The proof lies in the prosecution record, or lack thereof, in most of these jurisdictions. It is bad enough when foreigners from participating nations avail themselves of entrenched corrupt practices in developing countries for their own illicit purposes; but when the agencies charged withenforcing foreign corrupt practices legislation refuse to investigate violations which are reported to them in good faith and with clear evidence from multiple sources, it is beyond the pale.
The cold reality is that few law enforcement agencies want to use scarce resources to investsigate cases of foreign bribery and moreover any case will invariably involve sensitive political considerations that tend to discourage prosecutions. The developed world's committment to enforcing those statutory regimes which have been enacted can be assessed by the fact that there is no mechanism or agency to which individuals can report individual cases of bribery or instances in which a signatory nation's pertinent law enforcement agency has refused to investigate a specific report of foreign bribery.

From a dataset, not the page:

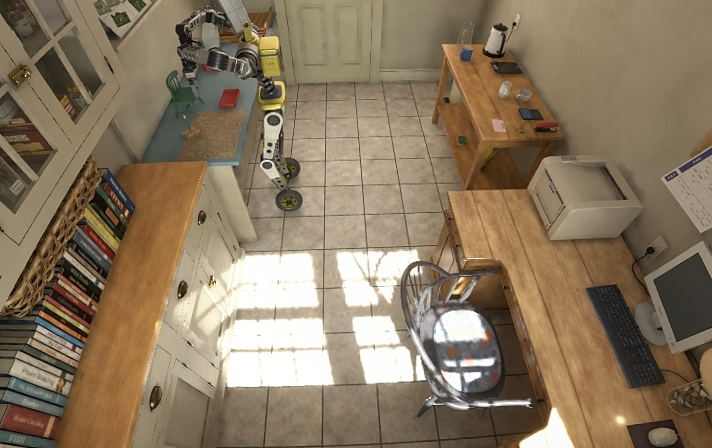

I truely wonder if it is not all just a big public relations exercise.
The Australian Federal Police have recently ruled that while bribing a foreign public official to win business or to obtain an illegitimate business advantage is a criminal offence under Australian law, bribing foreign public officials to corruptly imprison a business adversary is not a criminal offence in Australia because the impugned bribes were not paid to obtain a business advantage.